El sonido de un llanto, alertó a los gemelos Weasley, que se abalanzaron hacia la cocina, donde sabían con seguridad que estaba su madre. Sí, era ella. La rodearon, preocupados, y ella señaló entre hipidos un paquete abierto.
El jersey de Percy, sin nota alguna. George la abrazó, y Fred le acarició el pelo torpemente. Ambos tenían una expresión de incomodidad en el rostro, y la confusión dominaba sus miembros.
– ¡Percy solo es un montón de excrementos de rata, mamá! – el volumen del llanto se hizo más alto, y la voz grave y seria de Remus Lupin les interrumpió, pidiéndoles que subieran arriba, que les dejasen solos.
Molly le miró, con los ojos rojos, y siguió llorando. Su hijo, su querido hijo… Se aferró al contacto que el licántropo le dio, y él la consoló, acariciándole la espalda. En un silencio absoluto, pero dándole a entender que estaba ahí, que no la dejarían sola. Sonrió levemente, y acarició su cabello, apartándoselo del rostro. Su pecoso rostro, tal y como el de sus hijos.
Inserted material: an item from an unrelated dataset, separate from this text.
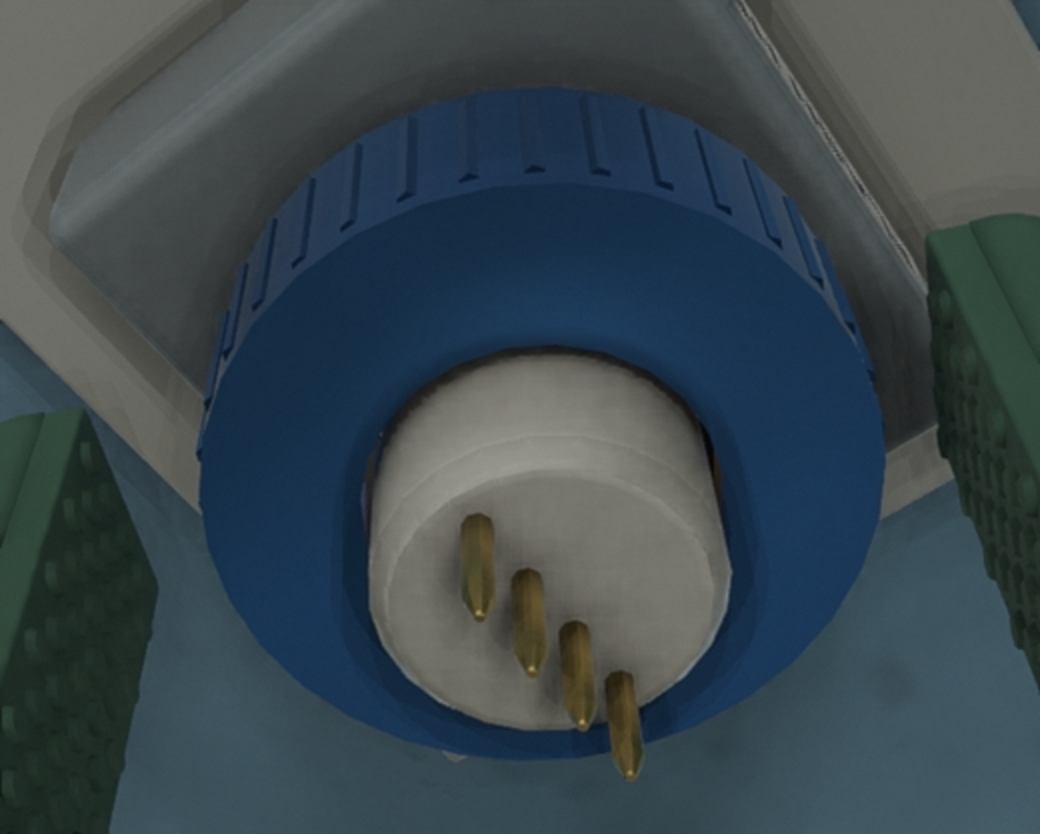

– Molly, tranquilízate – pidió, en un susurro ronco, al comprobar que nada se hacía efectivo.
Entonces, dentro de él, una locura se desató. No supo qué le llevó a hacerlo, pero lo hizo. Besó a la mujer de uno de sus amigos, a la madre de algunos de sus alumnos. Con suavidad, levemente, hasta que ella se dejó llevar, y los hipidos desaparecieron. Se separó, y tosió, sintiendo la vergüenza en su interior.
– Gra… gracias Remus – masculló, aún más sonrojada, con la voz tomada –. Voy a terminar el desayuno.
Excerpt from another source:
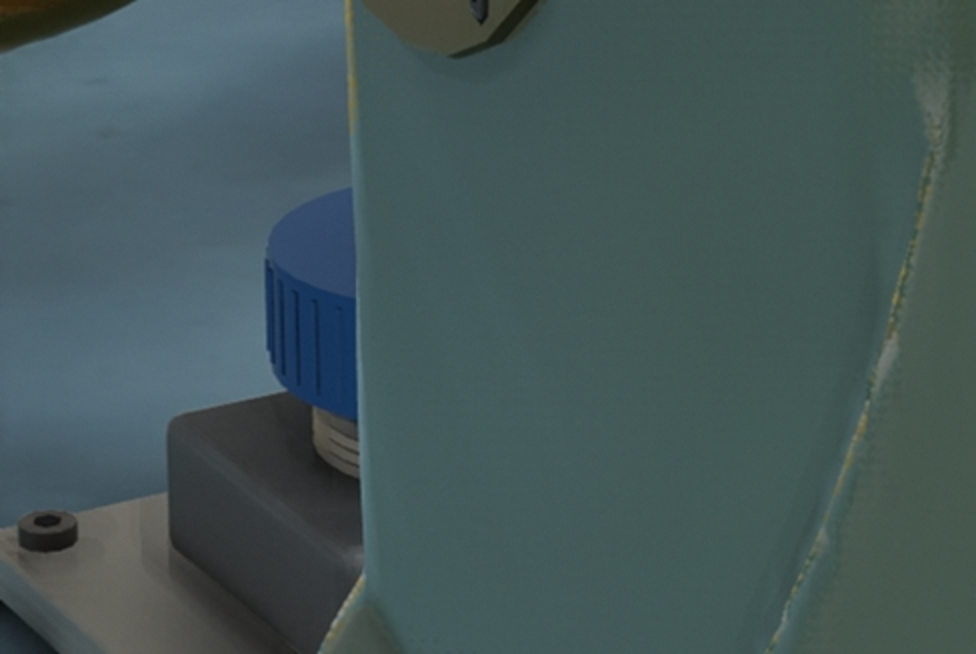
Se había tranquilizado y, aunque por dentro se sentía mal por Arthur, su cuerpo respondía ante aquel beso. Se sentía hermosa, porque alguien joven se había interesado en su cuerpo. Sonrió, y le acarició el rostro, como a sus hijos. No iba a olvidar a ese hombre nunca. Aquel que logró que se volviese a sentir bien consigo misma, aunque la tristeza de que Percy no le hablase, seguía ahí.